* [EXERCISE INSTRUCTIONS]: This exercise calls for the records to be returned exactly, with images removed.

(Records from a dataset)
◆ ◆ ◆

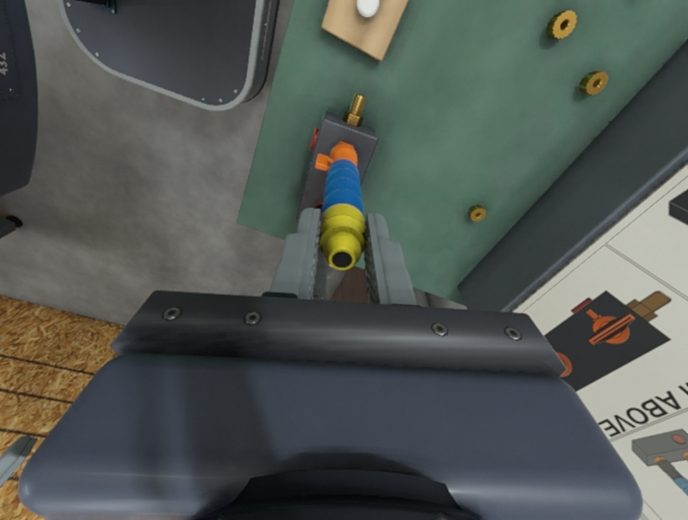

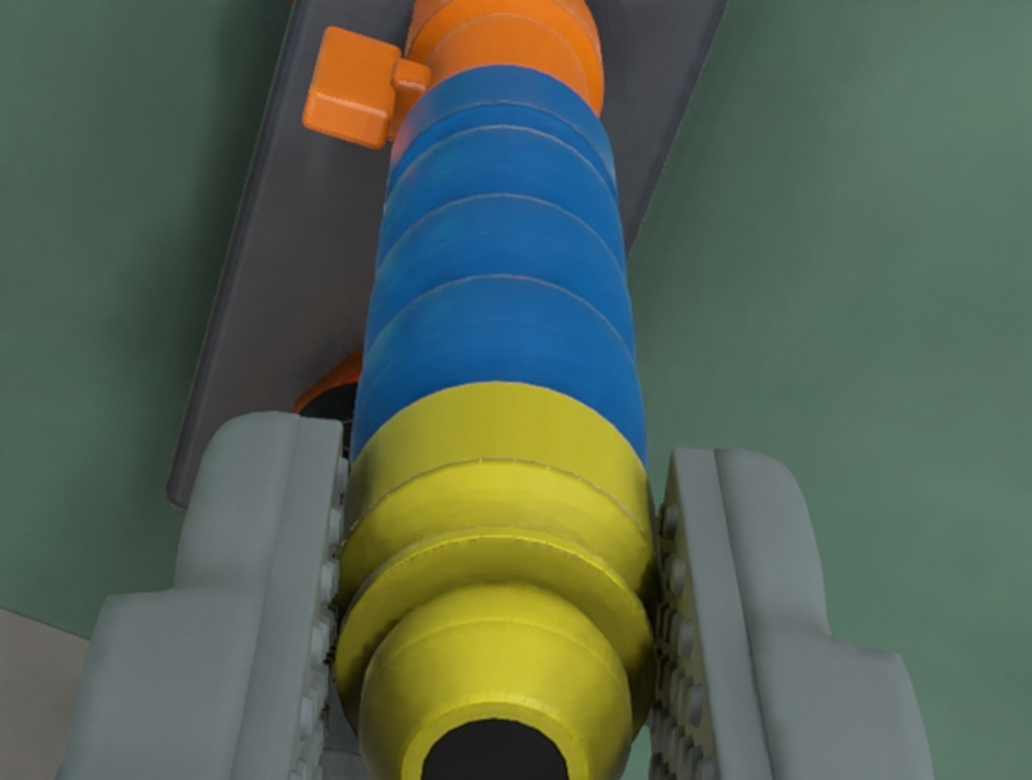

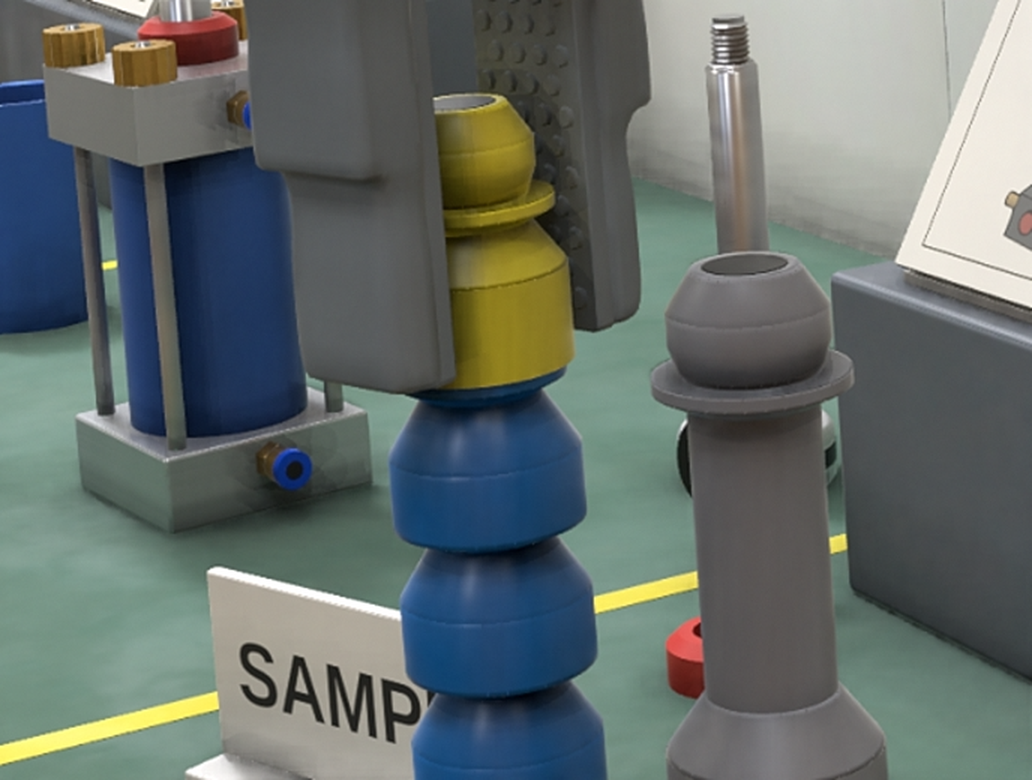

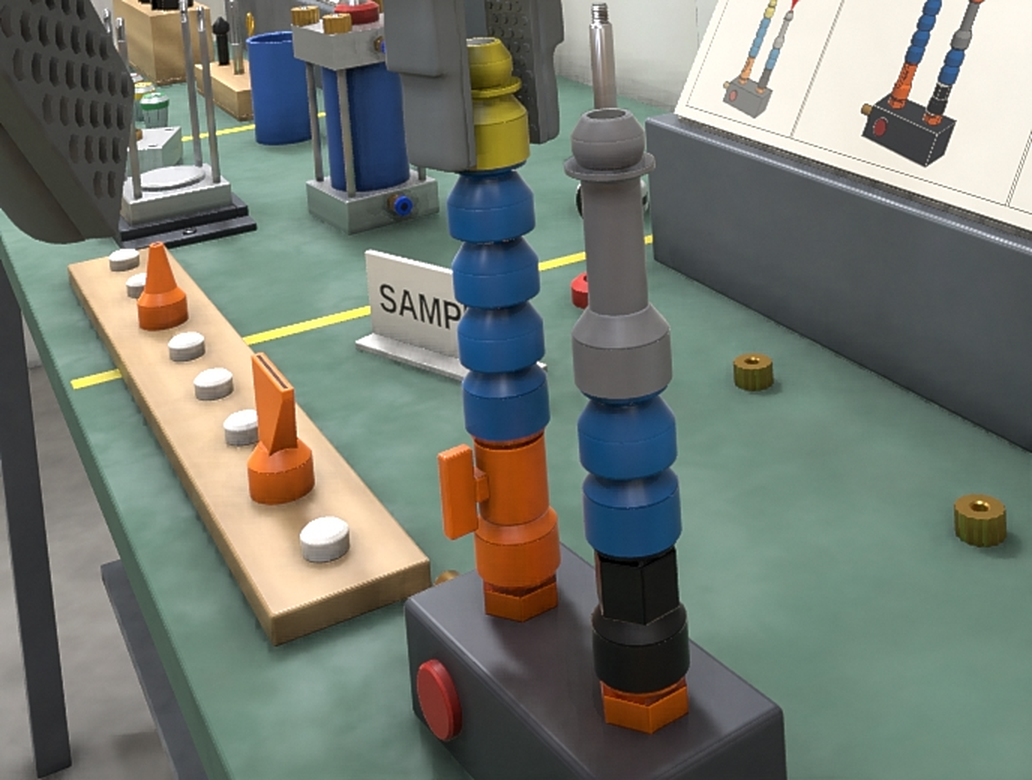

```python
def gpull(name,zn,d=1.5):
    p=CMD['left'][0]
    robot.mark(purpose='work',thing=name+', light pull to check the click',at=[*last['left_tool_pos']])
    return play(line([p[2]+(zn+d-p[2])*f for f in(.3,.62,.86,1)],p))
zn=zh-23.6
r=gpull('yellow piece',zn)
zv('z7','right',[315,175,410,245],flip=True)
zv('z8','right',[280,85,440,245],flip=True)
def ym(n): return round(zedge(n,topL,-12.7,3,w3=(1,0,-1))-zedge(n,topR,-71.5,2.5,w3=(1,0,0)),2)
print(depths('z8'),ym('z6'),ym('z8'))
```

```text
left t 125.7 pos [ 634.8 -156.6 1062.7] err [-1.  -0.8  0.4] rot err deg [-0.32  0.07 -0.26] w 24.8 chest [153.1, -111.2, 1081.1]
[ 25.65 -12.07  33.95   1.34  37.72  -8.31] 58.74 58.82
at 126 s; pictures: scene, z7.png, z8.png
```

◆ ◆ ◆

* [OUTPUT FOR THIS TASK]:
```python
def gpull(name,zn,d=1.5):
    p=CMD['left'][0]
    robot.mark(purpose='work',thing=name+', light pull to check the click',at=[*last['left_tool_pos']])
    return play(line([p[2]+(zn+d-p[2])*f for f in(.3,.62,.86,1)],p))
zn=zh-23.6
r=gpull('yellow piece',zn)
zv('z7','right',[315,175,410,245],flip=True)
zv('z8','right',[280,85,440,245],flip=True)
def ym(n): return round(zedge(n,topL,-12.7,3,w3=(1,0,-1))-zedge(n,topR,-71.5,2.5,w3=(1,0,0)),2)
print(depths('z8'),ym('z6'),ym('z8'))
```

```text
left t 125.7 pos [ 634.8 -156.6 1062.7] err [-1.  -0.8  0.4] rot err deg [-0.32  0.07 -0.26] w 24.8 chest [153.1, -111.2, 1081.1]
[ 25.65 -12.07  33.95   1.34  37.72  -8.31] 58.74 58.82
at 126 s; pictures: scene, z7.png, z8.png
```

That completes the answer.